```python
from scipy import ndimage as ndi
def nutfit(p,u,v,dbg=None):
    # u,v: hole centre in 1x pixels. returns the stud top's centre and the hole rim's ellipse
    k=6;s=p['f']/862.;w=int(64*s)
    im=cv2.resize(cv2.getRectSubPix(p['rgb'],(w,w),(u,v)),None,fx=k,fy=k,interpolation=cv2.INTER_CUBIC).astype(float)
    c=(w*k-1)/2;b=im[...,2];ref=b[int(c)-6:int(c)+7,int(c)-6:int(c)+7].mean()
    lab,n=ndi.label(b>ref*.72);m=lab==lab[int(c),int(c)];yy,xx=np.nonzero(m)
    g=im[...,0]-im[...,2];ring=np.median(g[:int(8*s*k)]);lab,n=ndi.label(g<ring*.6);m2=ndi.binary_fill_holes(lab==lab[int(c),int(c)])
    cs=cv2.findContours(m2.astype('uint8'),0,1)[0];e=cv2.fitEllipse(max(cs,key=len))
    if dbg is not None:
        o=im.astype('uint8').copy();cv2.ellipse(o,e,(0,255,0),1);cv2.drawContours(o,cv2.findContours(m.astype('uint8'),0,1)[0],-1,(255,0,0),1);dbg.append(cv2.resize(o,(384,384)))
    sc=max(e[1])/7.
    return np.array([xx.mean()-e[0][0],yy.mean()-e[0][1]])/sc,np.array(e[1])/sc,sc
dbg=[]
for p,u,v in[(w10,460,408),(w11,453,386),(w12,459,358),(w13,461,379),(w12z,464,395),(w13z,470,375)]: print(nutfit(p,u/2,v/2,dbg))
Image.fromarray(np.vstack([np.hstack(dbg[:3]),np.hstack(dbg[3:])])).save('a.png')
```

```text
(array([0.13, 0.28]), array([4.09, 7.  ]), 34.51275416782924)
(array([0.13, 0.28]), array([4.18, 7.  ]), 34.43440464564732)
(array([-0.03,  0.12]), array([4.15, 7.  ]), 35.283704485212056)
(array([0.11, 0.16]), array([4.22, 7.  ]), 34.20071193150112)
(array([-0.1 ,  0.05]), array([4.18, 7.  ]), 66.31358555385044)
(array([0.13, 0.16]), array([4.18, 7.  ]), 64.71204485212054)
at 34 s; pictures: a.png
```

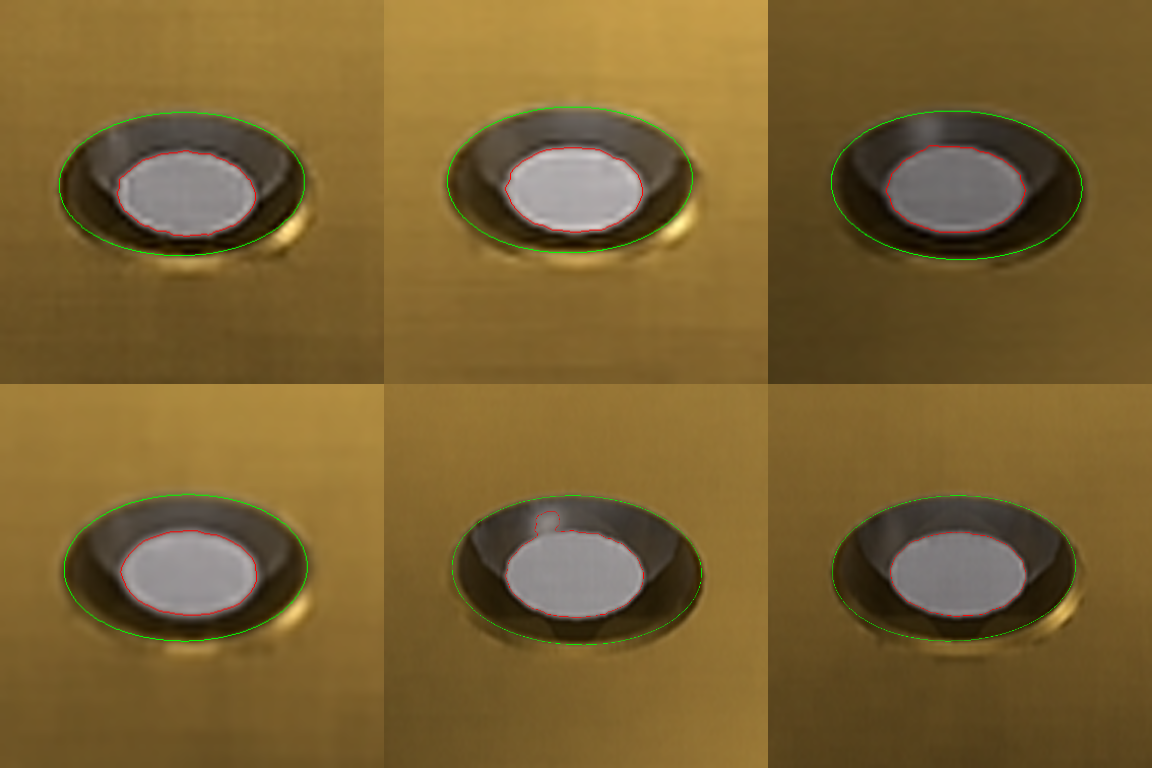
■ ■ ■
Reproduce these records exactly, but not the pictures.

```python
from scipy import ndimage as ndi
def nutfit(p,u,v,dbg=None):
    # u,v: hole centre in 1x pixels. returns the stud top's centre and the hole rim's ellipse
    k=6;s=p['f']/862.;w=int(64*s)
    im=cv2.resize(cv2.getRectSubPix(p['rgb'],(w,w),(u,v)),None,fx=k,fy=k,interpolation=cv2.INTER_CUBIC).astype(float)
    c=(w*k-1)/2;b=im[...,2];ref=b[int(c)-6:int(c)+7,int(c)-6:int(c)+7].mean()
    lab,n=ndi.label(b>ref*.72);m=lab==lab[int(c),int(c)];yy,xx=np.nonzero(m)
    g=im[...,0]-im[...,2];ring=np.median(g[:int(8*s*k)]);lab,n=ndi.label(g<ring*.6);m2=ndi.binary_fill_holes(lab==lab[int(c),int(c)])
    cs=cv2.findContours(m2.astype('uint8'),0,1)[0];e=cv2.fitEllipse(max(cs,key=len))
    if dbg is not None:
        o=im.astype('uint8').copy();cv2.ellipse(o,e,(0,255,0),1);cv2.drawContours(o,cv2.findContours(m.astype('uint8'),0,1)[0],-1,(255,0,0),1);dbg.append(cv2.resize(o,(384,384)))
    sc=max(e[1])/7.
    return np.array([xx.mean()-e[0][0],yy.mean()-e[0][1]])/sc,np.array(e[1])/sc,sc
dbg=[]
for p,u,v in[(w10,460,408),(w11,453,386),(w12,459,358),(w13,461,379),(w12z,464,395),(w13z,470,375)]: print(nutfit(p,u/2,v/2,dbg))
Image.fromarray(np.vstack([np.hstack(dbg[:3]),np.hstack(dbg[3:])])).save('a.png')
```

```text
(array([0.13, 0.28]), array([4.09, 7.  ]), 34.51275416782924)
(array([0.13, 0.28]), array([4.18, 7.  ]), 34.43440464564732)
(array([-0.03,  0.12]), array([4.15, 7.  ]), 35.283704485212056)
(array([0.11, 0.16]), array([4.22, 7.  ]), 34.20071193150112)
(array([-0.1 ,  0.05]), array([4.18, 7.  ]), 66.31358555385044)
(array([0.13, 0.16]), array([4.18, 7.  ]), 64.71204485212054)
at 34 s; pictures: a.png
```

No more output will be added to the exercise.